Whether harvesting the crabs will slow their invasion is not entirely clear. “We know that humans are good at fishing things out of existence,” says Deborah Rudnick, an environmental scientist at Integral Consulting Inc., who studied the invasion of San Francisco Bay by mitten crabs in the 1990s. “But the flip side is that we also know there are lots of invasive species that become trophy or highly valued species as a result of introduction, such as brown trout.” Rainbow thinks that intentional cultivation of mitten crabs in places where they have not already spread is unlikely because of their complex life cycle.
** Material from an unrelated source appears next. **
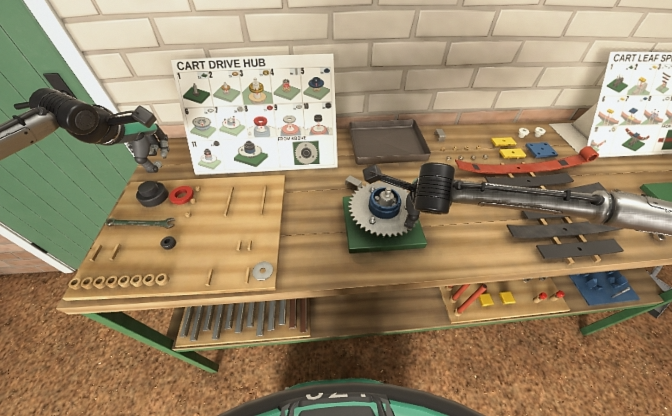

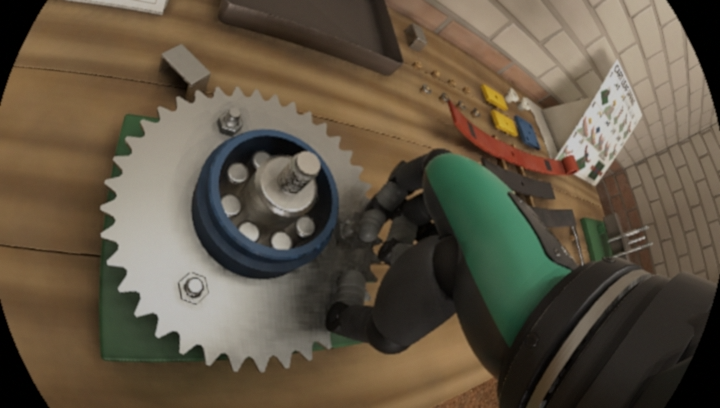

“Once a species like mitten crab arrives, it’s almost impossible to eradicate,” says Reuben Keller, a postdoctoral fellow at the University of Notre Dame who studies invasive species. Keller says he’s not sure whether the crabs’ impacts can be reduced through commercial harvesting, but he notes “as an overall strategy, we have to think about preventing the arrival of these species in the first place.”
In the US today, the import or sale of mitten crabs is banned, but there have been recent sightings in the Great Lakes and Chesapeake Bay. Mitten crabs, like many aquatic invaders, were likely spread by ships’ ballast water.
Although mitten crabs are said to be delicious (they were once even featured as the “mystery ingredient” on the TV cooking show Iron Chef), neither Rainbow nor Rudnick has ever eaten one. “When you spend a lot of time studying an animal, the last thing you feel like doing is eating them,” Rudnick says.